Personal information
- Full name: Anouar Zeroual
- Date of birth: 17 July 1996 (age 29)
- Place of birth: Empoli, Italy
- Height: 1.70 m (5 ft 7 in)
- Position: Right back; midfielder;

Team information
- Current team: Marlow

Senior career*
- Years: Team / Apps / (Gls)
- 2014–2015: Real Cerretese / 21 / (3)
- 2015–2017: Jolly & Montemurlo / 16 / (1)
- 2018: Amersham Town / 31 / (0)
- 2019–2021: Metropolitan Police / 14 / (4)
- 2021: Beaconsfield Town / 11 / (0)
- 2021–2022: Holmer Green / 9 / (2)
- 2022–2023: Blyth Spartans / 4 / (0)
- 2023–: Marlow / 19 / (1)

= Anouar Zeroual =

Italian footballer (born 1996)

Anouar Zeroual (born 17 July 1996) is an Italian footballer who plays as a defender or midfielder for Marlow F.C.

== Career ==

=== Early career ===
Born in Empoli, a small town close to Florence in Italy to Moroccan parents, he started to kick the ball at the age of 5 with Vinci ASD, the local club of Leonardo da Vinci’s birth town.
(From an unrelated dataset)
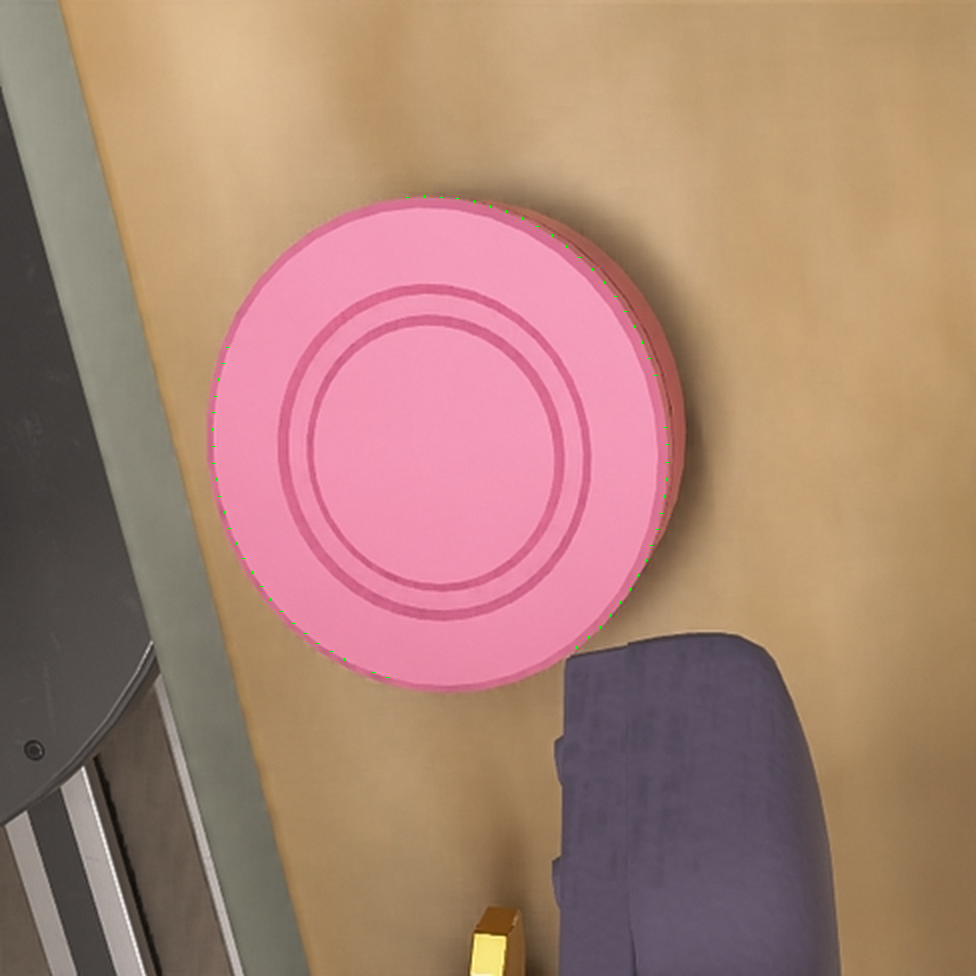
Anouar was one of the best players within Vinci ASD and at the age of 10 joined Empoli FC after a successful trial. He was always compared to Gattuso for his defensive skills and his ‘grinta’. At the age of 16 played for Real Cerretese and in 2015 he joined Jolly & Montemurlo competing in Serie D.

=== England Non-League ===
Anouar moved to England in 2016 and played for Metropolitan Police F.C., Beaconsfield Town F.C, Holmer Green F.C. and Blyth Spartans A.F.C.

On summer 2023 Anouar joined Marlow F.C members of the Isthmian League South.